If you don't follow the rules, neither will I.

Bullet Therapist
Caldari Provisions
Caldari State
#124 - 2014-12-14 21:02:17 UTC
Aiyshimin wrote:
Bullet Therapist wrote:

Honestly, I care less about learning implants and boosters than I do about the attribute system. I'd be happy to see it go, but it wouldn't bother me too much if it didn't.

Even then, I don't think that it would hurt the game at all to see the SP/hour rate at the maximum current rate. No implants, boosters, or attributes. Characters that are currently optimized get the same SP/hour and the average rate for all players increases.


When a new player comes to the game they often think that they can never catch up to older players, and this would be even more true if they had no control over their training speed.


New players have less of a chance now of having the same rate of SP growth as old players as it stands now. Make a mistake, and the differential is even larger. A system that punishes new players for up to a year after making a mistake isn't a good system. Ship and isk losses are appropriate consequences for mistakes.

Resources are available to help new players, and they can learn, but in the end attributes still don't constitute any meaningful game play and should be removed
Mharius Skjem
Guardians of the Underworld
#125 - 2014-12-14 21:05:52 UTC
Bullet Therapist wrote:
Aiyshimin wrote:
Bullet Therapist wrote:

Honestly, I care less about learning implants and boosters than I do about the attribute system. I'd be happy to see it go, but it wouldn't bother me too much if it didn't.
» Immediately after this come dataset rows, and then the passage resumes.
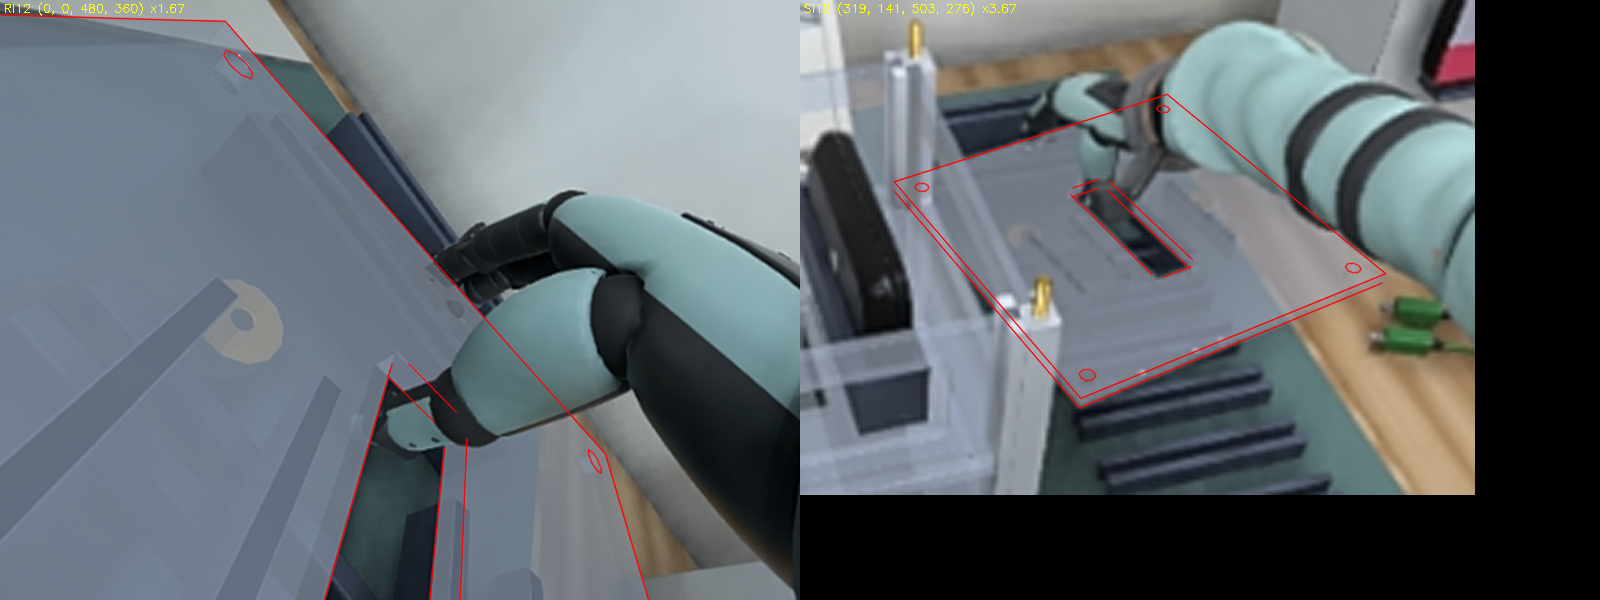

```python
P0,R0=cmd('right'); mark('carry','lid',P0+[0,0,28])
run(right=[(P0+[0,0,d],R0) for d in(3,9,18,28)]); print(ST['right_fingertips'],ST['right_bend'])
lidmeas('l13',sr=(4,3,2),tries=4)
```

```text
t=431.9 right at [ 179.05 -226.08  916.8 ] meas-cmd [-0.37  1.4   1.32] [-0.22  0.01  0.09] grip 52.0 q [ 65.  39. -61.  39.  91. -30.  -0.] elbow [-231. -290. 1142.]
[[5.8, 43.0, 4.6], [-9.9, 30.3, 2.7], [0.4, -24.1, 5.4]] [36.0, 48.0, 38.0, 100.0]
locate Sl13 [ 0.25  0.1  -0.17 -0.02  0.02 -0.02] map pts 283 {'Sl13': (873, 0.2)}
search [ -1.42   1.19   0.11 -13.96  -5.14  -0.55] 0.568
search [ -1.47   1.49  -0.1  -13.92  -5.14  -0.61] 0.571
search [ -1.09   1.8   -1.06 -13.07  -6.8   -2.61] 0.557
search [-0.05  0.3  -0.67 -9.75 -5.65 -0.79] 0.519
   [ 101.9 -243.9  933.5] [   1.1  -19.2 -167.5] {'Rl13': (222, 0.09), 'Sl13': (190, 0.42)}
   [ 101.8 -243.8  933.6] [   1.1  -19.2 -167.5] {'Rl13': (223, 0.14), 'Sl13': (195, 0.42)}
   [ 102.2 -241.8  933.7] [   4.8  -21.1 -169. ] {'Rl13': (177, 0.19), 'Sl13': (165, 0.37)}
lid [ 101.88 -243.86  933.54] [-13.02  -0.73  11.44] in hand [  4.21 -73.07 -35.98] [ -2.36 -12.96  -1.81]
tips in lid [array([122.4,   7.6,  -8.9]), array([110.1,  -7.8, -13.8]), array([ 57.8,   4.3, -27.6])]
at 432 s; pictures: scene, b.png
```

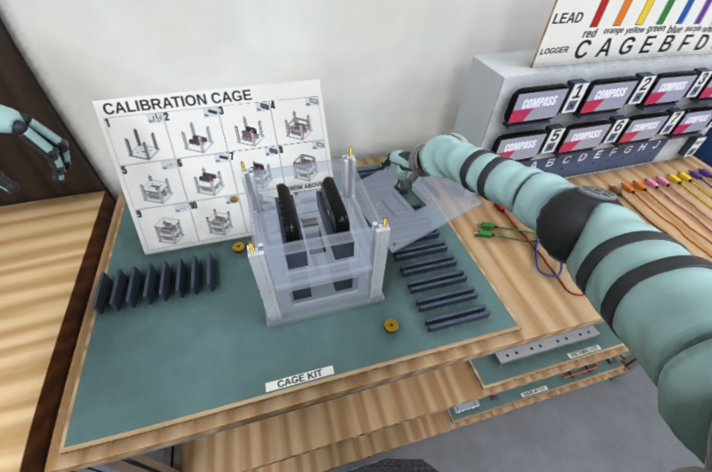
Even then, I don't think that it would hurt the game at all to see the SP/hour rate at the maximum current rate. No implants, boosters, or attributes. Characters that are currently optimized get the same SP/hour and the average rate for all players increases.


When a new player comes to the game they often think that they can never catch up to older players, and this would be even more true if they had no control over their training speed.


New players have less of a chance now of having the same rate of SP growth as old players as it stands now. Make a mistake, and the differential is even larger. A system that punishes new players for up to a year after making a mistake isn't a good system. Ship and isk losses are appropriate consequences for mistakes.

Resources are available to help new players, and they can learn, but in the end attributes still don't constitute any meaningful game play and should be removed


Why not get rid of SP altogether?

Just have it so that new players can fly anything that they can afford.

Isn't that where all of these changes are going, so that CCP can get the instant gratification type of player hooked on the game.

Thing is though if we allow stuff like this the character of Eve will change beyond recognition and become 'just another' play to win, free to play space sim.

A recovering btter vet,  with a fresh toon and a determination to like everything that CCP does to Eve...

Don't take me too seriously though, I like to tease a bit on the forums, but that's only because I love you...

Malcanis
Vanishing Point.
The Initiative.
#126 - 2014-12-14 21:08:01 UTC
Mharius Skjem wrote:
Bullet Therapist wrote:
Aiyshimin wrote:
Bullet Therapist wrote:

Honestly, I care less about learning implants and boosters than I do about the attribute system. I'd be happy to see it go, but it wouldn't bother me too much if it didn't.

Even then, I don't think that it would hurt the game at all to see the SP/hour rate at the maximum current rate. No implants, boosters, or attributes. Characters that are currently optimized get the same SP/hour and the average rate for all players increases.


When a new player comes to the game they often think that they can never catch up to older players, and this would be even more true if they had no control over their training speed.


New players have less of a chance now of having the same rate of SP growth as old players as it stands now. Make a mistake, and the differential is even larger. A system that punishes new players for up to a year after making a mistake isn't a good system. Ship and isk losses are appropriate consequences for mistakes.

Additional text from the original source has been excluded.